Metamath Proof Explorer

Theorem fvmptnn04ifa

Description: The function value of a mapping from the nonnegative integers with four distinct cases for the first case. (Contributed by AV, 10-Nov-2019)

Ref Expression
Hypotheses fvmptnn04if.g 
|- G = ( n e. NN0 |-> if ( n = 0 , A , if ( n = S , C , if ( S < n , D , B ) ) ) )
fvmptnn04if.s 
|- ( ph -> S e. NN )
fvmptnn04if.n 
|- ( ph -> N e. NN0 )
Assertion fvmptnn04ifa 
|- ( ( ph /\ N = 0 /\ [_ N / n ]_ A e. V ) -> ( G ` N ) = [_ N / n ]_ A )

Proof

Step Hyp Ref Expression
1 fvmptnn04if.g 
 |-  G = ( n e. NN0 |-> if ( n = 0 , A , if ( n = S , C , if ( S < n , D , B ) ) ) )
2 fvmptnn04if.s 
 |-  ( ph -> S e. NN )
3 fvmptnn04if.n 
 |-  ( ph -> N e. NN0 )
4 2 3ad2ant1 
 |-  ( ( ph /\ N = 0 /\ [_ N / n ]_ A e. V ) -> S e. NN )
5 3 3ad2ant1 
 |-  ( ( ph /\ N = 0 /\ [_ N / n ]_ A e. V ) -> N e. NN0 )
6 simp3 
 |-  ( ( ph /\ N = 0 /\ [_ N / n ]_ A e. V ) -> [_ N / n ]_ A e. V )
7 eqidd 
 |-  ( ( ( ph /\ N = 0 /\ [_ N / n ]_ A e. V ) /\ N = 0 ) -> [_ N / n ]_ A = [_ N / n ]_ A )
8 simpr 
 |-  ( ( ph /\ 0 < N ) -> 0 < N )
9 8 gt0ne0d 
 |-  ( ( ph /\ 0 < N ) -> N =/= 0 )
10 9 neneqd 
 |-  ( ( ph /\ 0 < N ) -> -. N = 0 )
11 10 pm2.21d 
 |-  ( ( ph /\ 0 < N ) -> ( N = 0 -> ( N < S -> [_ N / n ]_ A = [_ N / n ]_ B ) ) )
12 11 impancom 
 |-  ( ( ph /\ N = 0 ) -> ( 0 < N -> ( N < S -> [_ N / n ]_ A = [_ N / n ]_ B ) ) )
13 12 3adant3 
 |-  ( ( ph /\ N = 0 /\ [_ N / n ]_ A e.
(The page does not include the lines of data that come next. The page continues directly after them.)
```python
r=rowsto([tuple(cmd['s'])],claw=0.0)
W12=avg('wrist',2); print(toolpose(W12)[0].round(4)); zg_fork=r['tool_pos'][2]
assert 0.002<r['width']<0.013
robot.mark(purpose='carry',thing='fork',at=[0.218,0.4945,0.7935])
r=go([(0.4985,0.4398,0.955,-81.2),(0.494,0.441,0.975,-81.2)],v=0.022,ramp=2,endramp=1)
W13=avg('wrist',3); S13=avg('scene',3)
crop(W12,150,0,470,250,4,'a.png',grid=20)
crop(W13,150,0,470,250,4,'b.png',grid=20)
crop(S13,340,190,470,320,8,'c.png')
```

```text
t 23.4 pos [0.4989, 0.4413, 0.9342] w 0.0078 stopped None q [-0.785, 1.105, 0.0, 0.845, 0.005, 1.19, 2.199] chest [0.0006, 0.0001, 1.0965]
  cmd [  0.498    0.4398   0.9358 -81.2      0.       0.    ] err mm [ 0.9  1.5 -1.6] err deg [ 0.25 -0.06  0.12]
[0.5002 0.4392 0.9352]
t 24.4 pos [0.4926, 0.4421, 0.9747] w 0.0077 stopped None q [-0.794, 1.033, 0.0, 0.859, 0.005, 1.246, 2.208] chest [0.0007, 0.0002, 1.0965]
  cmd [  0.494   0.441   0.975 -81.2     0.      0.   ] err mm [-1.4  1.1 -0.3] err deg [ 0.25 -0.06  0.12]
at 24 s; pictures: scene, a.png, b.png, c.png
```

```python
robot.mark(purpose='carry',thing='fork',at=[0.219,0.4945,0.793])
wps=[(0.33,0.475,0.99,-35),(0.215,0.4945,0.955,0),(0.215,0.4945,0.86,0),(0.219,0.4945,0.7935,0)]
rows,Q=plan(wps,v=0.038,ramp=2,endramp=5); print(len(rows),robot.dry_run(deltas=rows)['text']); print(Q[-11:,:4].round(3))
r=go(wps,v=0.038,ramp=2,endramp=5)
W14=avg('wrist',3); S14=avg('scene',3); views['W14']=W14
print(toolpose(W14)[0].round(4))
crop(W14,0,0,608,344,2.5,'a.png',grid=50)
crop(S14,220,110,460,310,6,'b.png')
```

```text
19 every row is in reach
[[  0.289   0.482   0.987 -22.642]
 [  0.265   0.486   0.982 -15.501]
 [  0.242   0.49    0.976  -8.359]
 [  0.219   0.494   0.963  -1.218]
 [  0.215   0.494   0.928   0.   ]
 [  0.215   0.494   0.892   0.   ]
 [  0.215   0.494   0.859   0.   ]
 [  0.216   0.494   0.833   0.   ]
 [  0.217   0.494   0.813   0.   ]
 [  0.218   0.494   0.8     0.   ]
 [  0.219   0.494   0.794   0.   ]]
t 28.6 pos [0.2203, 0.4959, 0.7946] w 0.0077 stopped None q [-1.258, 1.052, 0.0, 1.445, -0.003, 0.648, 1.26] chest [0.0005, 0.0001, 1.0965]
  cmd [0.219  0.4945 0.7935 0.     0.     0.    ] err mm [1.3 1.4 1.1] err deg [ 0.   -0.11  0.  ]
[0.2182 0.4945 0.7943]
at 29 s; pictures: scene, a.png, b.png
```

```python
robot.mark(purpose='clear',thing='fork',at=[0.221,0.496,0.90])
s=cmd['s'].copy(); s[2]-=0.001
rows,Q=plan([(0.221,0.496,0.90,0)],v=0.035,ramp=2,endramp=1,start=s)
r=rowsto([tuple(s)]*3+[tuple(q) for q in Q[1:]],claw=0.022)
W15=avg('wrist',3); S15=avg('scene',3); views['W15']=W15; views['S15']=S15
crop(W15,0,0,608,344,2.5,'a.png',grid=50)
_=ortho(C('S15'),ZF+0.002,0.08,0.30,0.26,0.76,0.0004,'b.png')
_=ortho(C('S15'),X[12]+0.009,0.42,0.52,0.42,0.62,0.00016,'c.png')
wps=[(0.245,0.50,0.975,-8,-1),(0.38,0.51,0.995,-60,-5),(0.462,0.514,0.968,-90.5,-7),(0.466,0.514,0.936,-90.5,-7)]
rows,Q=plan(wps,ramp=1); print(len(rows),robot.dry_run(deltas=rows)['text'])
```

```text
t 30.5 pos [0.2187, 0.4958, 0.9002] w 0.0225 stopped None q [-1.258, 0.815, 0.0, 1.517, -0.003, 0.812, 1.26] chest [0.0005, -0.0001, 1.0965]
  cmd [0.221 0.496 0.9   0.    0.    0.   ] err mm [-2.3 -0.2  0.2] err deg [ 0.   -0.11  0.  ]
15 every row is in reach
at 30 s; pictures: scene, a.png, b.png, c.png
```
V ) -> ( 0 < N -> ( N < S -> [_ N / n ]_ A = [_ N / n ]_ B ) ) )
14 13 3imp 
 |-  ( ( ( ph /\ N = 0 /\ [_ N / n ]_ A e. V ) /\ 0 < N /\ N < S ) -> [_ N / n ]_ A = [_ N / n ]_ B )
15 2 nnne0d 
 |-  ( ph -> S =/= 0 )
16 15 necomd 
 |-  ( ph -> 0 =/= S )
17 16 adantr 
 |-  ( ( ph /\ N = 0 ) -> 0 =/= S )
18 neeq1 
 |-  ( N = 0 -> ( N =/= S <-> 0 =/= S ) )
19 18 adantl 
 |-  ( ( ph /\ N = 0 ) -> ( N =/= S <-> 0 =/= S ) )
20 17 19 mpbird 
 |-  ( ( ph /\ N = 0 ) -> N =/= S )
21 20 3adant3 
 |-  ( ( ph /\ N = 0 /\ [_ N / n ]_ A e. V ) -> N =/= S )
22 21 neneqd 
 |-  ( ( ph /\ N = 0 /\ [_ N / n ]_ A e. V ) -> -. N = S )
23 22 pm2.21d 
 |-  ( ( ph /\ N = 0 /\ [_ N / n ]_ A e. V ) -> ( N = S -> [_ N / n ]_ A = [_ N / n ]_ C ) )
24 23 imp 
 |-  ( ( ( ph /\ N = 0 /\ [_ N / n ]_ A e. V ) /\ N = S ) -> [_ N / n ]_ A = [_ N / n ]_ C )
25 nnnn0 
 |-  ( S e. NN -> S e. NN0 )
26 nn0nlt0 
 |-  ( S e. NN0 -> -. S < 0 )
27 2 25 26 3syl 
 |-  ( ph -> -. S < 0 )
28 27 adantr 
 |-  ( ( ph /\ N = 0 ) -> -. S < 0 )
29 breq2 
 |-  ( N = 0 -> ( S < N <-> S < 0 ) )
30 29 notbid 
 |-  ( N = 0 -> ( -. S < N <-> -. S < 0 ) )
31 30 adantl 
 |-  ( ( ph /\ N = 0 ) -> ( -. S < N <-> -. S < 0 ) )
32 28 31 mpbird 
 |-  ( ( ph /\ N = 0 ) -> -. S < N )
33 32 3adant3 
 |-  ( ( ph /\ N = 0 /\ [_ N / n ]_ A e. V ) -> -. S < N )
34 33 pm2.21d 
 |-  ( ( ph /\ N = 0 /\ [_ N / n ]_ A e. V ) -> ( S < N -> [_ N / n ]_ A = [_ N / n ]_ D ) )
35 34 imp 
 |-  ( ( ( ph /\ N = 0 /\ [_ N / n ]_ A e. V ) /\ S < N ) -> [_ N / n ]_ A = [_ N / n ]_ D )
36 1 4 5 6 7 14 24 35 fvmptnn04if 
 |-  ( ( ph /\ N = 0 /\ [_ N / n ]_ A e. V ) -> ( G ` N ) = [_ N / n ]_ A )